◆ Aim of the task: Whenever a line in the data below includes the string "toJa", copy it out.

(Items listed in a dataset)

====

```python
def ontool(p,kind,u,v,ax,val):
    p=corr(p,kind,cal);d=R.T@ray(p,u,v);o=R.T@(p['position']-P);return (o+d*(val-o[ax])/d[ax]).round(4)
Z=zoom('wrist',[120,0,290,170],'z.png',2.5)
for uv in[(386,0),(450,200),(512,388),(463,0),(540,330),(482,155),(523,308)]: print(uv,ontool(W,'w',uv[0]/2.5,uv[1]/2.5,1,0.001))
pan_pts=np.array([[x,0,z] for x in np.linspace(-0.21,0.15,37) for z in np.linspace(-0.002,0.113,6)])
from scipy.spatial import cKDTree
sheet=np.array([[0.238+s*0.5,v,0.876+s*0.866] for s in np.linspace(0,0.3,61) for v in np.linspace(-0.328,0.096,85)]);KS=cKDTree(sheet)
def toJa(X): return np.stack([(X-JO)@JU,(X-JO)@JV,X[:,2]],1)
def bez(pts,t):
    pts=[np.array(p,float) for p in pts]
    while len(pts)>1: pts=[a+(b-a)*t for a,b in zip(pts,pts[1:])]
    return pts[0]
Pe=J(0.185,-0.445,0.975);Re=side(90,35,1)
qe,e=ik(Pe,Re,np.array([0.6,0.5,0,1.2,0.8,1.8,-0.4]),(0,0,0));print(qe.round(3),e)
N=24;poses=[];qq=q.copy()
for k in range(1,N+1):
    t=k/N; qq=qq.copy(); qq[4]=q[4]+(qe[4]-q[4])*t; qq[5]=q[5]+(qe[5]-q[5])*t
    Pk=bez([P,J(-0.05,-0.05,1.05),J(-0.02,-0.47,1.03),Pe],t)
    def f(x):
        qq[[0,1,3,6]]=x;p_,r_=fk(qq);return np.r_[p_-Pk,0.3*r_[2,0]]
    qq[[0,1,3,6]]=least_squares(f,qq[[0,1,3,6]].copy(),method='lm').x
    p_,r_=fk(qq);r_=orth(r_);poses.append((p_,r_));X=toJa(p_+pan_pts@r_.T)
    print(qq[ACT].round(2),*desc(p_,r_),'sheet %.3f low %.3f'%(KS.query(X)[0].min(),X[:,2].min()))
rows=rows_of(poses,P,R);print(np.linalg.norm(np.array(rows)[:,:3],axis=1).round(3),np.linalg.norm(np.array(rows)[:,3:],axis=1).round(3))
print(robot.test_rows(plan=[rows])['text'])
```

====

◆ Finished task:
def toJa(X): return np.stack([(X-JO)@JU,(X-JO)@JV,X[:,2]],1)
    p_,r_=fk(qq);r_=orth(r_);poses.append((p_,r_));X=toJa(p_+pan_pts@r_.T)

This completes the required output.